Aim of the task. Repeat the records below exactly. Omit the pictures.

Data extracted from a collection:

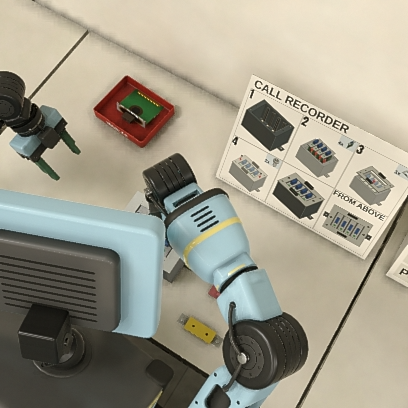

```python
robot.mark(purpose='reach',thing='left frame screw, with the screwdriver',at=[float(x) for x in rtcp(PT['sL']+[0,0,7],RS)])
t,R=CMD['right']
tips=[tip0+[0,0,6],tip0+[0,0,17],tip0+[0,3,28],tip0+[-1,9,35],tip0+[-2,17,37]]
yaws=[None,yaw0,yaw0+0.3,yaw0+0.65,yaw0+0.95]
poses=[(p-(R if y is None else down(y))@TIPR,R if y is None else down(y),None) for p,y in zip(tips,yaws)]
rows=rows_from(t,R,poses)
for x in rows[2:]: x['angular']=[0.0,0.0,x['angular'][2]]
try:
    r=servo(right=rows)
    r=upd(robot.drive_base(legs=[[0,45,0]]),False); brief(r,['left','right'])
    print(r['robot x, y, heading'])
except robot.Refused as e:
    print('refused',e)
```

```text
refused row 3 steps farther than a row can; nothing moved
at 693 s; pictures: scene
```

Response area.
```python
robot.mark(purpose='reach',thing='left frame screw, with the screwdriver',at=[float(x) for x in rtcp(PT['sL']+[0,0,7],RS)])
t,R=CMD['right']
tips=[tip0+[0,0,6],tip0+[0,0,17],tip0+[0,3,28],tip0+[-1,9,35],tip0+[-2,17,37]]
yaws=[None,yaw0,yaw0+0.3,yaw0+0.65,yaw0+0.95]
poses=[(p-(R if y is None else down(y))@TIPR,R if y is None else down(y),None) for p,y in zip(tips,yaws)]
rows=rows_from(t,R,poses)
for x in rows[2:]: x['angular']=[0.0,0.0,x['angular'][2]]
try:
    r=servo(right=rows)
    r=upd(robot.drive_base(legs=[[0,45,0]]),False); brief(r,['left','right'])
    print(r['robot x, y, heading'])
except robot.Refused as e:
    print('refused',e)
```

```text
refused row 3 steps farther than a row can; nothing moved
at 693 s; pictures: scene
```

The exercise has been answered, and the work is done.